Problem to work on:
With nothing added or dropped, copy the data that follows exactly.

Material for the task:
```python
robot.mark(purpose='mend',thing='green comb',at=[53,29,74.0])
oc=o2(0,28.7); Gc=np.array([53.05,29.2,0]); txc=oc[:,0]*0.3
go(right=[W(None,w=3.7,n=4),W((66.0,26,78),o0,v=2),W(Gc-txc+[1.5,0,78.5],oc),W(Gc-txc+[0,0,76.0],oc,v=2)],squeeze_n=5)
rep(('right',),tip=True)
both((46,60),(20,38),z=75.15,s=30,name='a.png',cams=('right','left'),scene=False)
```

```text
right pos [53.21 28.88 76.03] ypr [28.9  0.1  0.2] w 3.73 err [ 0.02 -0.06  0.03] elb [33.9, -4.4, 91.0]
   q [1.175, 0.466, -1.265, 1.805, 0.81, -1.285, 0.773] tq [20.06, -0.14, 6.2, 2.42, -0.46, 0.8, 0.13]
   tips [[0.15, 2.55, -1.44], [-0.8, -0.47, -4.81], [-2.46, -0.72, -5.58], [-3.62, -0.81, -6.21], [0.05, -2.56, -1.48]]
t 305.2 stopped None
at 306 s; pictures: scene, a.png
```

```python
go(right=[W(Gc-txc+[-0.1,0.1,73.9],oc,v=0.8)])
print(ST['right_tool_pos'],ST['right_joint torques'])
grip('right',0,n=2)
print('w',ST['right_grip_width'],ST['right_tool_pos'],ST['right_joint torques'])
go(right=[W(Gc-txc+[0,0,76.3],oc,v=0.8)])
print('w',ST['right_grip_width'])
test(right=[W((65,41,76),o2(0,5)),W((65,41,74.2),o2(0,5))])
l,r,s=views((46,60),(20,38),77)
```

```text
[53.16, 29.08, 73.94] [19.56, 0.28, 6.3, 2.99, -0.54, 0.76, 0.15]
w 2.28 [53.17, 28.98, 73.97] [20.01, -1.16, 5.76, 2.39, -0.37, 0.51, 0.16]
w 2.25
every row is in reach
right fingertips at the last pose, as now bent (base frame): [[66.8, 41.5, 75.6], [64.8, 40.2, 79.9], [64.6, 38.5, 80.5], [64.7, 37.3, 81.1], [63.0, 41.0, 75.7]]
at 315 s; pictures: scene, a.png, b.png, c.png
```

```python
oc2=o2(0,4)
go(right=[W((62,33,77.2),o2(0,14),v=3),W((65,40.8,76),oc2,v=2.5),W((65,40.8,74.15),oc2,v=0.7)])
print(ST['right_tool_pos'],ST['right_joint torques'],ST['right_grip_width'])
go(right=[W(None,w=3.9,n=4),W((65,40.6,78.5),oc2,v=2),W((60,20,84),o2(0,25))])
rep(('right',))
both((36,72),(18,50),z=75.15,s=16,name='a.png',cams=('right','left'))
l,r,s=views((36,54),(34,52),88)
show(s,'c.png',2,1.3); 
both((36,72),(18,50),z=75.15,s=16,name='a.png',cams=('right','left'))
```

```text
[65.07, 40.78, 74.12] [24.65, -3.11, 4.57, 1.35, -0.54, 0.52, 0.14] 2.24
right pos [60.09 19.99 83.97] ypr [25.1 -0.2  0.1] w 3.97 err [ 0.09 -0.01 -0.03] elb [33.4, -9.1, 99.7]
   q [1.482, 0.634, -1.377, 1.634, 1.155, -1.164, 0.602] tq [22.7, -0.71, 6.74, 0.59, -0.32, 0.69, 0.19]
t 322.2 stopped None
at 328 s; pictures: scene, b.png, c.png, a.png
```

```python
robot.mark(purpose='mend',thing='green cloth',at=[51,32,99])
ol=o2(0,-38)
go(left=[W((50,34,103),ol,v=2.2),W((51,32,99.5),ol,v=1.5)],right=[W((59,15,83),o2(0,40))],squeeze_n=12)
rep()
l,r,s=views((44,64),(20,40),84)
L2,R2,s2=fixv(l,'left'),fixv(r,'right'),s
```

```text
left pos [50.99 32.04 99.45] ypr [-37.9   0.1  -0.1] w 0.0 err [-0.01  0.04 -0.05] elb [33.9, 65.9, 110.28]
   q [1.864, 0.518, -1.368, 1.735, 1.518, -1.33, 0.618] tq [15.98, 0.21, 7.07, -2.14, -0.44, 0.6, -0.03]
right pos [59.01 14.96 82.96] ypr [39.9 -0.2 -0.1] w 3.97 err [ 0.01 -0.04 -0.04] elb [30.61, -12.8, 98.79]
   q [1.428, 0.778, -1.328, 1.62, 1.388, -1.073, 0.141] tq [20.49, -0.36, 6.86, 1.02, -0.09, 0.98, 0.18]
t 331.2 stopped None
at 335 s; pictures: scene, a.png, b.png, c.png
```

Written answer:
```python
robot.mark(purpose='mend',thing='green comb',at=[53,29,74.0])
oc=o2(0,28.7); Gc=np.array([53.05,29.2,0]); txc=oc[:,0]*0.3
go(right=[W(None,w=3.7,n=4),W((66.0,26,78),o0,v=2),W(Gc-txc+[1.5,0,78.5],oc),W(Gc-txc+[0,0,76.0],oc,v=2)],squeeze_n=5)
rep(('right',),tip=True)
both((46,60),(20,38),z=75.15,s=30,name='a.png',cams=('right','left'),scene=False)
```

```text
right pos [53.21 28.88 76.03] ypr [28.9  0.1  0.2] w 3.73 err [ 0.02 -0.06  0.03] elb [33.9, -4.4, 91.0]
   q [1.175, 0.466, -1.265, 1.805, 0.81, -1.285, 0.773] tq [20.06, -0.14, 6.2, 2.42, -0.46, 0.8, 0.13]
   tips [[0.15, 2.55, -1.44], [-0.8, -0.47, -4.81], [-2.46, -0.72, -5.58], [-3.62, -0.81, -6.21], [0.05, -2.56, -1.48]]
t 305.2 stopped None
at 306 s; pictures: scene, a.png
```

```python
go(right=[W(Gc-txc+[-0.1,0.1,73.9],oc,v=0.8)])
print(ST['right_tool_pos'],ST['right_joint torques'])
grip('right',0,n=2)
print('w',ST['right_grip_width'],ST['right_tool_pos'],ST['right_joint torques'])
go(right=[W(Gc-txc+[0,0,76.3],oc,v=0.8)])
print('w',ST['right_grip_width'])
test(right=[W((65,41,76),o2(0,5)),W((65,41,74.2),o2(0,5))])
l,r,s=views((46,60),(20,38),77)
```

```text
[53.16, 29.08, 73.94] [19.56, 0.28, 6.3, 2.99, -0.54, 0.76, 0.15]
w 2.28 [53.17, 28.98, 73.97] [20.01, -1.16, 5.76, 2.39, -0.37, 0.51, 0.16]
w 2.25
every row is in reach
right fingertips at the last pose, as now bent (base frame): [[66.8, 41.5, 75.6], [64.8, 40.2, 79.9], [64.6, 38.5, 80.5], [64.7, 37.3, 81.1], [63.0, 41.0, 75.7]]
at 315 s; pictures: scene, a.png, b.png, c.png
```

```python
oc2=o2(0,4)
go(right=[W((62,33,77.2),o2(0,14),v=3),W((65,40.8,76),oc2,v=2.5),W((65,40.8,74.15),oc2,v=0.7)])
print(ST['right_tool_pos'],ST['right_joint torques'],ST['right_grip_width'])
go(right=[W(None,w=3.9,n=4),W((65,40.6,78.5),oc2,v=2),W((60,20,84),o2(0,25))])
rep(('right',))
both((36,72),(18,50),z=75.15,s=16,name='a.png',cams=('right','left'))
l,r,s=views((36,54),(34,52),88)
show(s,'c.png',2,1.3); 
both((36,72),(18,50),z=75.15,s=16,name='a.png',cams=('right','left'))
```

```text
[65.07, 40.78, 74.12] [24.65, -3.11, 4.57, 1.35, -0.54, 0.52, 0.14] 2.24
right pos [60.09 19.99 83.97] ypr [25.1 -0.2  0.1] w 3.97 err [ 0.09 -0.01 -0.03] elb [33.4, -9.1, 99.7]
   q [1.482, 0.634, -1.377, 1.634, 1.155, -1.164, 0.602] tq [22.7, -0.71, 6.74, 0.59, -0.32, 0.69, 0.19]
t 322.2 stopped None
at 328 s; pictures: scene, b.png, c.png, a.png
```

```python
robot.mark(purpose='mend',thing='green cloth',at=[51,32,99])
ol=o2(0,-38)
go(left=[W((50,34,103),ol,v=2.2),W((51,32,99.5),ol,v=1.5)],right=[W((59,15,83),o2(0,40))],squeeze_n=12)
rep()
l,r,s=views((44,64),(20,40),84)
L2,R2,s2=fixv(l,'left'),fixv(r,'right'),s
```

```text
left pos [50.99 32.04 99.45] ypr [-37.9   0.1  -0.1] w 0.0 err [-0.01  0.04 -0.05] elb [33.9, 65.9, 110.28]
   q [1.864, 0.518, -1.368, 1.735, 1.518, -1.33, 0.618] tq [15.98, 0.21, 7.07, -2.14, -0.44, 0.6, -0.03]
right pos [59.01 14.96 82.96] ypr [39.9 -0.2 -0.1] w 3.97 err [ 0.01 -0.04 -0.04] elb [30.61, -12.8, 98.79]
   q [1.428, 0.778, -1.328, 1.62, 1.388, -1.073, 0.141] tq [20.49, -0.36, 6.86, 1.02, -0.09, 0.98, 0.18]
t 331.2 stopped None
at 335 s; pictures: scene, a.png, b.png, c.png
```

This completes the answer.